Итак, советская государственная культурная политика, в частности в области радиоприема, была крайне противоречивой. С одной стороны, она включала в себя всевозможные ограничения — критику «антисоветских голосов», глушение отдельных радиостанций, использование специальных технических стандартов, ограничивающих возможность приема зарубежных станций. Но, с другой стороны, она включала в себя и множество мер по пропаганде коротковолнового радиоприема — производство советских коротковолновых приемников постоянно нарастало, пропагандировалась идея о том, что всесторонне развитый человек должен быть интернационалистом, разбираться в мировой культуре и знать иностранные языки, глушились только некоторые станции и не всегда, создавалось все больше кружков, воспитывающих радиолюбителей, и факультетов, готовящих радиоинженеров, и т.д. Все это способствовало не только контролю за практикой прослушивания зарубежных коротковолновых радиопередач советскими гражданами, но и относительной нормализации этой практики. Неудивительно поэтому, что массы советских людей, в первую очередь молодежи, не воспринимали слушание зарубежных станций как что-то очевидно противоречащее морали вполне нормального, положительного советского человека. Можно было быть даже сознательным членом партии и при этом слушать русскоязычные передачи Би-би-си и «Голоса Америки». Евгений Добренко, ныне профессор русской литературы Шеффилдского университета (Великобритания), рассказывает, что его отец, вступивший в КПСС на фронте во время Великой Отечественной войны и всю свою жизнь бывший исключительно сознательным коммунистом, на протяжении многих лет активно слушал русскую службу «Голоса Америки»

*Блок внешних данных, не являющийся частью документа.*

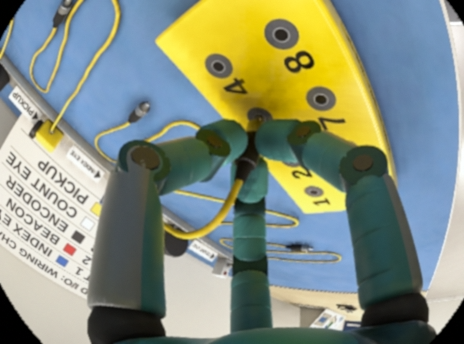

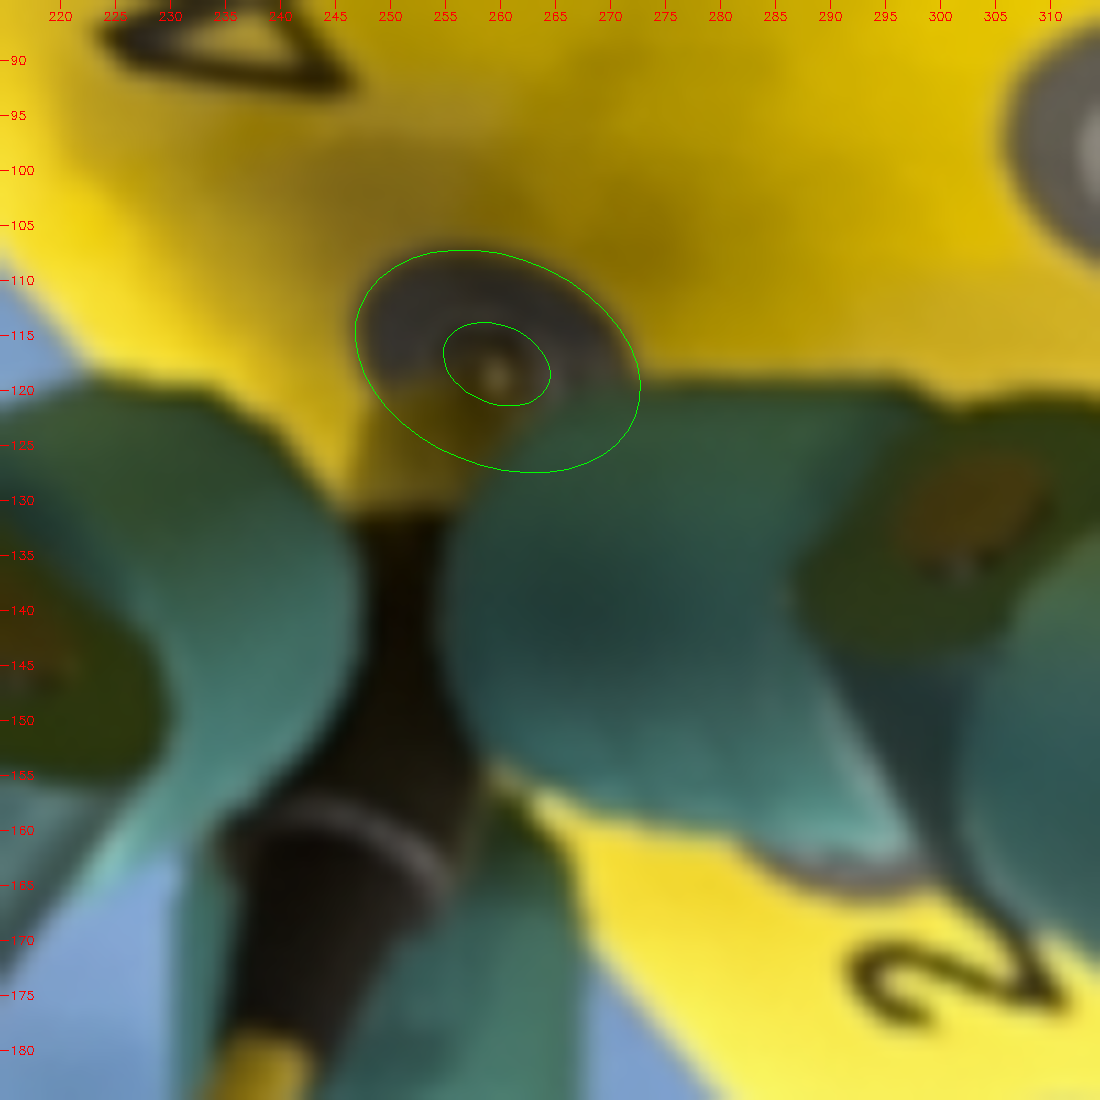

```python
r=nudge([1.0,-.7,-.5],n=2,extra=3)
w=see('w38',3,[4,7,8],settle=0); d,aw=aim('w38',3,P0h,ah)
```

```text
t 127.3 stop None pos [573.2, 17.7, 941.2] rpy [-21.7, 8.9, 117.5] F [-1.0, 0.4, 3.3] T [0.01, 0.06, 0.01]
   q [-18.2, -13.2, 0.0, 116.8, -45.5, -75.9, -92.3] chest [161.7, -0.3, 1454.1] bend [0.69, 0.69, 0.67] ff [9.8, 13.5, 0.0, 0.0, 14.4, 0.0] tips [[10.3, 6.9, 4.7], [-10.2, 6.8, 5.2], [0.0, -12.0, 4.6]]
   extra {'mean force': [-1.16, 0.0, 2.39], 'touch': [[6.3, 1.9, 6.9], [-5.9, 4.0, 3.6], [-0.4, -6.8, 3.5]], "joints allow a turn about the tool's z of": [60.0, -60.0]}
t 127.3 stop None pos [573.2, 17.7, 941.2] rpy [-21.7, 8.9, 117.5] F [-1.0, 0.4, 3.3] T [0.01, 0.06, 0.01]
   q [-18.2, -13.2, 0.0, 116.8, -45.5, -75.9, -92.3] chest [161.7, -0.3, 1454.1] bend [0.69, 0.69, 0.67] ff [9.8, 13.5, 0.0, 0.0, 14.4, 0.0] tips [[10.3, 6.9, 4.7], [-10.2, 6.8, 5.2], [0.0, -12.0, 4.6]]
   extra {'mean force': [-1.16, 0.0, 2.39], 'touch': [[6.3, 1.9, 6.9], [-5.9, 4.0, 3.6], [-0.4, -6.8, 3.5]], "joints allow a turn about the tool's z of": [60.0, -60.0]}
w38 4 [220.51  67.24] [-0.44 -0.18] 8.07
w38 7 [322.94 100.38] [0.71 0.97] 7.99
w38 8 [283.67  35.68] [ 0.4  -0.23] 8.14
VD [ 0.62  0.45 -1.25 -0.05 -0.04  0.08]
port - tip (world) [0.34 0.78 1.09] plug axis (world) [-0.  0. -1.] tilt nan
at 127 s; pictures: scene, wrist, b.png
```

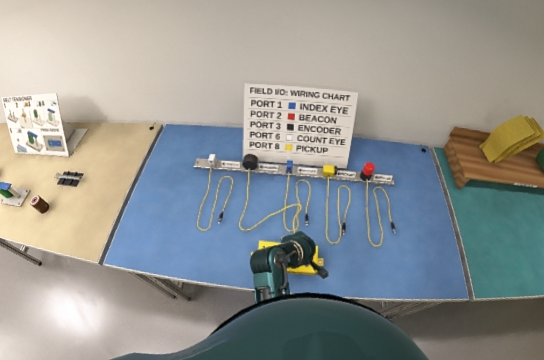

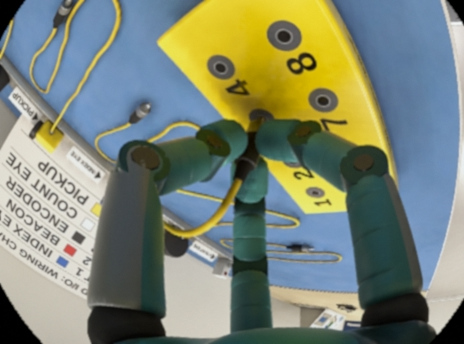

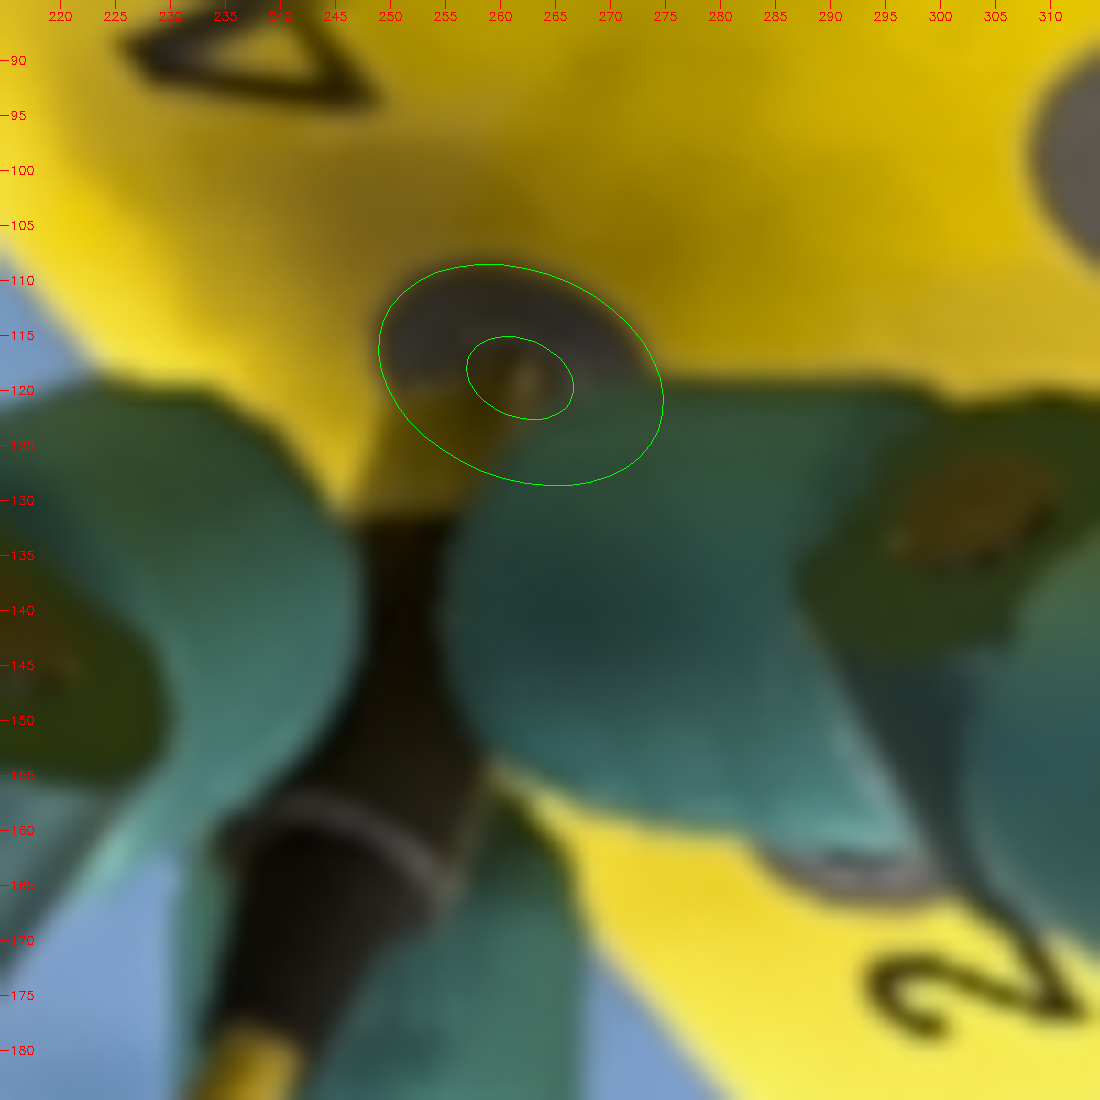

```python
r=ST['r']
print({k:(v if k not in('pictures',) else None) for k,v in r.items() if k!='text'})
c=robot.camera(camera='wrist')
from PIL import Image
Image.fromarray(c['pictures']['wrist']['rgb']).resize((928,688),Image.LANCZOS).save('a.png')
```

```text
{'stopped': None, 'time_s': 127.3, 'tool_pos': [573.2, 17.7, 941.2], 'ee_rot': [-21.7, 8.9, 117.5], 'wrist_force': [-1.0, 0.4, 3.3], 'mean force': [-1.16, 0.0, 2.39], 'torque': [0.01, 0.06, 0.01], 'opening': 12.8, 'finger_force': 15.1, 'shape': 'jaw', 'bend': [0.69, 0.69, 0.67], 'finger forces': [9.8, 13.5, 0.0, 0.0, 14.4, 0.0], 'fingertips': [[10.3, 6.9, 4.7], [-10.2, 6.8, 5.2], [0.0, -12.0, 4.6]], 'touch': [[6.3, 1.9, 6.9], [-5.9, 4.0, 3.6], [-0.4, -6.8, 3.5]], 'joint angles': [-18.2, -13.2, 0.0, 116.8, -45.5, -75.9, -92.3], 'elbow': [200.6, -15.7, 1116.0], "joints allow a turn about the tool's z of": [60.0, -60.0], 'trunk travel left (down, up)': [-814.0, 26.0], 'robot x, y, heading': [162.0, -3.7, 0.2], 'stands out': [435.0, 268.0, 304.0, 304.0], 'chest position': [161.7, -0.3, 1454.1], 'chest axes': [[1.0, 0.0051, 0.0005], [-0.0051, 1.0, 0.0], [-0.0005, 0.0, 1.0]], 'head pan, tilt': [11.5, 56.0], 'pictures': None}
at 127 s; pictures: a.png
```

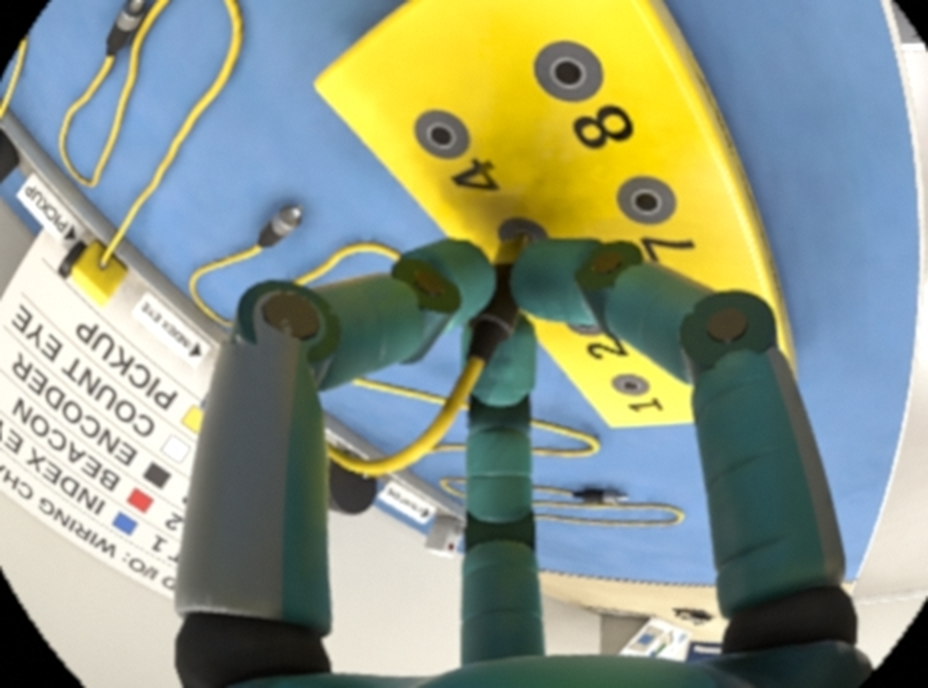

. А корреспондент газеты «Нью-Йорк таймс» Харрисон Солсбери, работавший в 1980-х годах в Москве, во время пространного интервью с генеральным секретарем ЦК КПСС Юрием Андроповым с удивлением узнал, что Андропов (известный любитель джаза) уже почти тридцать лет слушает передачи Коновера
[181].
Таким образом, в позднесоветский период коротковолновое радио превратилось в мощнейший инструмент культурного производства, способствовавший формированию советского феномена воображаемого Запада. Само государство принимало непосредственное участие в создании этого феномена, одновременно пытаясь его ограничить. Неудивительно, что предвидеть всевозможные результаты таких противоречивых мер государство не могло. Радио способствовало не только росту популярности джаза, рок-музыки, западной моды и иностранных языков в Советском Союзе, но и тому, что эти интересы воспринимались как вполне нормальные и далеко не обязательно антисоветские. При этом очевидно, что эти интересы и занятия способствовали распространению в советской жизни все новых способов существования по принципу вненаходимости. Советская система менялась изнутри, претерпевая нарастающую детерриториализацию, причем этот процесс пока не воспринимался как необратимый подрыв системы.
Рок на костях
Спрос на западный джаз и рок-музыку, подогреваемый зарубежными радиопередачами и кино, а также практически полное отсутствие подобной музыки на советских грампластинках привели в 1950-х годах к изобретению уникальной любительской технологии копирования музыкальных записей — самодельной граммофонной пластинки. Западные пластинки с джазовыми, рок-н-ролльными и другими композициями (в стиле самбы, танго, спиричуэле и так далее
) копировались на гибкие пластинки, вырезанные из фотолистов с медицинскими рентгеновскими снимками, за что изобретение получило в народе название «рок на костях» или «рок на ребрах», а в литературе позднее именовалось «рентгениздатом»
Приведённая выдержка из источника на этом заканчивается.